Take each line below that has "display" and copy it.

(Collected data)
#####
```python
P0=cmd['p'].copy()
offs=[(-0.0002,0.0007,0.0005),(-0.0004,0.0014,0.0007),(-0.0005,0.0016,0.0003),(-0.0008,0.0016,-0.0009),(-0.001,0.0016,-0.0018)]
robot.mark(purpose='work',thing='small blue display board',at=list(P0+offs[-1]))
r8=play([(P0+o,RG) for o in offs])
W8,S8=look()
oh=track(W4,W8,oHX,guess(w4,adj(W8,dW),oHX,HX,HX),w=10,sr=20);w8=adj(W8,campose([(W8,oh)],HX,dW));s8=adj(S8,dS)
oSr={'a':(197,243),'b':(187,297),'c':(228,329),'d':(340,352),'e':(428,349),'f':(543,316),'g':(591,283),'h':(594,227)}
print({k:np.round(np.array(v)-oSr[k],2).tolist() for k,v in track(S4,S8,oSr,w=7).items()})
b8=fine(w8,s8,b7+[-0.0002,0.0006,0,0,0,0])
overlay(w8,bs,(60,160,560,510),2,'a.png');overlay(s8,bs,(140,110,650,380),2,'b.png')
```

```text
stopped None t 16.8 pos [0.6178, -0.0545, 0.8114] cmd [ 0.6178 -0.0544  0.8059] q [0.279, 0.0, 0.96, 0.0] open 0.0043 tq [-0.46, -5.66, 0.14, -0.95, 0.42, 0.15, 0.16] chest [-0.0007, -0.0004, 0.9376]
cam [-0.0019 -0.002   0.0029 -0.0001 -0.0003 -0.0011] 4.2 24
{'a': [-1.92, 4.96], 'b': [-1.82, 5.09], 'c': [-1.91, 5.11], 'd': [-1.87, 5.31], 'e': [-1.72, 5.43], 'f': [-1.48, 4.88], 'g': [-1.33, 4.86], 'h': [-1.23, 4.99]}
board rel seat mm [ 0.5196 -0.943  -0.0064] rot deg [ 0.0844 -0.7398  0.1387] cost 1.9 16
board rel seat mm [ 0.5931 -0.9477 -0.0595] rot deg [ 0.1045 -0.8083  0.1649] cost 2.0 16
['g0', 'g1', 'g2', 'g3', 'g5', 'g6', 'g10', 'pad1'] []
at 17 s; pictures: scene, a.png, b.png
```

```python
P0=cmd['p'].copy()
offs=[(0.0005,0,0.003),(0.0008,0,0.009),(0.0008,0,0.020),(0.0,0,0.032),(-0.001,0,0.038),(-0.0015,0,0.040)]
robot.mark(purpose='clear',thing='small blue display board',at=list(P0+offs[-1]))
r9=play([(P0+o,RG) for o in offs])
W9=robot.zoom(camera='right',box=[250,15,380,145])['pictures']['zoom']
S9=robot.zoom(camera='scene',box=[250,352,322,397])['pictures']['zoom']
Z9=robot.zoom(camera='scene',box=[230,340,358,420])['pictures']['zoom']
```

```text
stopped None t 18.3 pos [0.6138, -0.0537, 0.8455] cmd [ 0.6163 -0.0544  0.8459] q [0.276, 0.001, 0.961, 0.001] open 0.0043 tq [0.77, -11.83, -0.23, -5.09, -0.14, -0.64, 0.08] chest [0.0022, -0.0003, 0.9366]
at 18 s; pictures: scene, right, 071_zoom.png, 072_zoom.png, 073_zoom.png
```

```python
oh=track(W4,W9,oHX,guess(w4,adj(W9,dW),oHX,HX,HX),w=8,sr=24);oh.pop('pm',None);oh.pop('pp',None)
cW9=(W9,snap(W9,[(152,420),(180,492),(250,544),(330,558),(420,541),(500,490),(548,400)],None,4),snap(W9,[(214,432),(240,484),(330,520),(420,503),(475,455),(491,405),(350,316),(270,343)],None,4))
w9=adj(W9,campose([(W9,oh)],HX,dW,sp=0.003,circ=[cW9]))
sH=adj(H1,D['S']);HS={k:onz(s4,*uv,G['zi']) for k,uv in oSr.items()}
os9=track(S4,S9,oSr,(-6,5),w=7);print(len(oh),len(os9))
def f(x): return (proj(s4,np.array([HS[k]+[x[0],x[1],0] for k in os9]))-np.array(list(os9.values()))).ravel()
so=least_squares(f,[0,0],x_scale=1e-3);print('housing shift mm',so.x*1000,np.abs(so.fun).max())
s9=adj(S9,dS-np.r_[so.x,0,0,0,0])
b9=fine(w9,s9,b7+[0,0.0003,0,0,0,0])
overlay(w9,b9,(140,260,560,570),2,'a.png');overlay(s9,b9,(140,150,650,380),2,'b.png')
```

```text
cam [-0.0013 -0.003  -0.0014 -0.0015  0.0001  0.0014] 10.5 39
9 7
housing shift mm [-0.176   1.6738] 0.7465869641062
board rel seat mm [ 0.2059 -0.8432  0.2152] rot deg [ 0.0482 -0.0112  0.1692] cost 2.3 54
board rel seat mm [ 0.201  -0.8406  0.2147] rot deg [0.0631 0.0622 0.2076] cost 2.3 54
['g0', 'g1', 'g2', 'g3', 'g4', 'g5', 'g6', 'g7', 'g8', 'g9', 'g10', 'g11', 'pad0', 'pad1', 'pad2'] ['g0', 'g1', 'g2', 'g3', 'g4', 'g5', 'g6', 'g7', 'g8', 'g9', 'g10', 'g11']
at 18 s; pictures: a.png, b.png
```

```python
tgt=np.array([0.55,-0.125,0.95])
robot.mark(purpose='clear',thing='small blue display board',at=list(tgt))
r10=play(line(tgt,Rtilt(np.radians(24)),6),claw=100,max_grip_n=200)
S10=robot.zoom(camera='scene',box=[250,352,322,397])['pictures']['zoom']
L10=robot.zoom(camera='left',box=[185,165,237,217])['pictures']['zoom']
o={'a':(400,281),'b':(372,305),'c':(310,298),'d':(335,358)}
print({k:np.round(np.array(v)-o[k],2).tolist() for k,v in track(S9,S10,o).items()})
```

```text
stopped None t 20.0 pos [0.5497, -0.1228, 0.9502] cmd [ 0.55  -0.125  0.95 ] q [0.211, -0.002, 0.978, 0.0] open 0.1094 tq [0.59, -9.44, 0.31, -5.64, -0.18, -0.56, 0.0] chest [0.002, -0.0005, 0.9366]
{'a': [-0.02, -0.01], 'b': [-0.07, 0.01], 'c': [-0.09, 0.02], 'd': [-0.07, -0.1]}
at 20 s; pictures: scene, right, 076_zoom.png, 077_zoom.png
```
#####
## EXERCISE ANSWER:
robot.mark(purpose='work',thing='small blue display board',at=list(P0+offs[-1]))
robot.mark(purpose='clear',thing='small blue display board',at=list(P0+offs[-1]))
robot.mark(purpose='clear',thing='small blue display board',at=list(tgt))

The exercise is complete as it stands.